According to the manual, the Go Mic's Omni mode is 20hz-20khz, and pretty flat too:


So I re-did the SPL test (with the Generator tool) on REW, and here are the results near my listening position (the Go Mic cable isn't long enough):


While 20hz is still fairly loud, notice the weird dip at 50hz. Maybe it's my room... Or maybe the Go Mic is useless for what I'm trying to do.
 
S

shadyJ

Speaker of the House
Staff member
Its your room. you have a null caused by cancellation, and that type of dip is a common feature of that. Only way to get rid of it is too move the listening position, move the subwoofer, or get another subwoofer which can shore that null up.
 
Y

yonyz

Audioholic
Its your room. you have a null caused by cancellation, and that type of dip is a common feature of that. Only way to get rid of it is too move the listening position, move the subwoofer, or get another subwoofer which can shore that null up.
Thanks! What about everything else that can be seen on the graph? It's not just 50hz, but most of the graph is far from flat. Strangely, 20hz is louder than anything up to 60hz. Is this all my room?
 
rojo

rojo

Audioholic Samurai
Thanks! What about everything else that can be seen on the graph? It's not just 50hz, but most of the graph is far from flat. Strangely, 20hz is louder than anything up to 60hz. Is this all my room?
Yep, this is at least partly room gain. Most of the time this sort of slope is desirable, although it's really up to user preference how steep that slope should be. Another part is just the position of the mic. 18 - 20Hz is roughly the same SPL as 60 - 70Hz. The 60 - 70Hz peak could be the result of a room mode where waves combine to form a stronger SPL.

Thing is, I bet if you move the mic 6 inches in any direction, the response will significantly change. That dip at 50Hz might move to 60Hz, or could disappear altogether.

Most importantly, how does it sound to you? The dip at 50Hz is probably narrow enough to be inaudible, but that mode from 60 - 70Hz could make the sub sound boomy. Did you ever get a miniDSP? If your PC is the only source, you could use the freeware Equalizer APO to manipulate that response curve as you see fit.
 
Y

yonyz

Audioholic
It sounds fine to me, I just wanted to see if my subwoofer meets the expectations I had when I was building it. It looks like the -3db point with this sub in my room is at 14.5hz, which is cool.
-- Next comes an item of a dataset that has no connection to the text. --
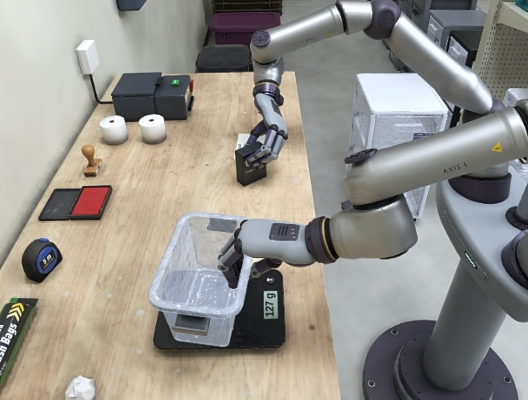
I used a USB extension cable to place the microphone where I sit to watch movies/TV shows. The new measurements can be seen below The blue graph is with Audyssey XT set to ON, and the purple graph is with Audyssey XT set to OFF.

Notice that the dip at 50hz is gone when Audyssey is OFF, but then I get more peaks at higher frequencies. I think that it's best to keep Audussey on, and try to fix that dip at 55hz with software. I assume it would be easier than trying to fix the multiple dips that occur when Audyssey is off.
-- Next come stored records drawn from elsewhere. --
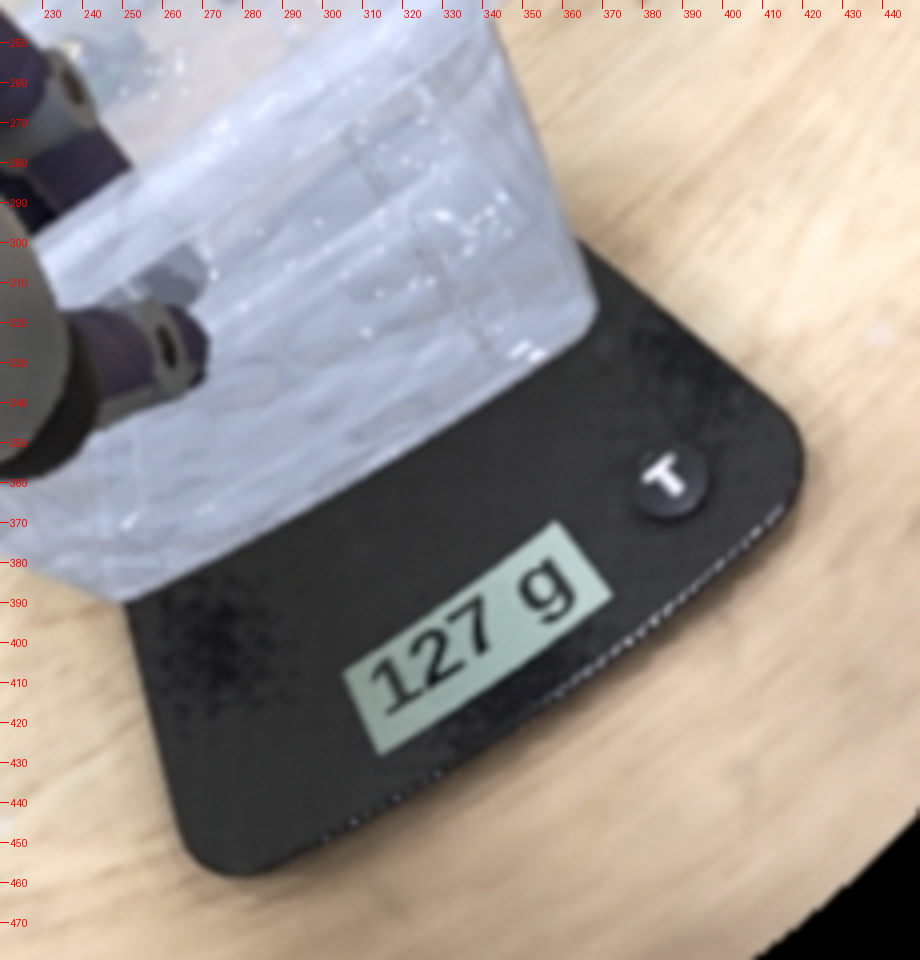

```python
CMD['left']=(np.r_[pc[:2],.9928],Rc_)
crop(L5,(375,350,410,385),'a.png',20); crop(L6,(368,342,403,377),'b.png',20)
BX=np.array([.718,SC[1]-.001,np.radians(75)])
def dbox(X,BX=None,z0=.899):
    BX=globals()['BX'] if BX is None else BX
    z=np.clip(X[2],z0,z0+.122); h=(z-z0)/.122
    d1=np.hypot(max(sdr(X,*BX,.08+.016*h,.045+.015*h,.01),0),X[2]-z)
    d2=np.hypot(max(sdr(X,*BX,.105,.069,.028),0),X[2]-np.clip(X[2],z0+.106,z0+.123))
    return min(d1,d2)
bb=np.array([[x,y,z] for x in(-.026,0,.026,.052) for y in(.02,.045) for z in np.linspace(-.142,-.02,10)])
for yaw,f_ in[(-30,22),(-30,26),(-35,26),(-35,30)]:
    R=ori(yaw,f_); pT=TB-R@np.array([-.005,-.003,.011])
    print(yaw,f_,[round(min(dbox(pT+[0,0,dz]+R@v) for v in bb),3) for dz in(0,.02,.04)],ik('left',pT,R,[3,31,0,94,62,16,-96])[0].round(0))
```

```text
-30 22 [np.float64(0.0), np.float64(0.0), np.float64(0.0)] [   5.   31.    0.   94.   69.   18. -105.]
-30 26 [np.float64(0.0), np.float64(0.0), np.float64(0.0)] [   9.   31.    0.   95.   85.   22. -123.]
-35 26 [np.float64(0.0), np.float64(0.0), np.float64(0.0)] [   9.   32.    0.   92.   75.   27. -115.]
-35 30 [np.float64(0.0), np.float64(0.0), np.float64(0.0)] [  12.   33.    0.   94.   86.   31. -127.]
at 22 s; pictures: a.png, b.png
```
Now here are the same measurements, with 1/3 octave smoothing. This demonstrates what I said above, that the FR (up to 200hz, which is all I've tested) is overall better with Audyssey being enabled.


Overall, though, the FR is still far from flat (which I assume is not necessarily undesirable).

Lastly, a graph of a 0hz-22khz sweep, with 1/3 octave smoothing applied (RED - Audyssey enabled; BLACK - Audyssey disabled):


Again, it's not flat, but it sounds good to me.
Let me know if I should upload other graphs.

Edit: So after spending this entire Saturday on messing with measurements and stuff, I ended up installing the trial version of Dirac Live. It was as quick and easy to set up as Audyssey, and the result is a much flatter response (which you are able to tweak to your own preferences). I did lose a lot of overall volume (7db) and audio sounds more "tamed" and less explosive, but the bass is more even now and not "bloated". That dip at 55hz is gone, by the way. I definitely wouldn't spend the ~$600 it costs, though. It's just an insane price to pay for such software.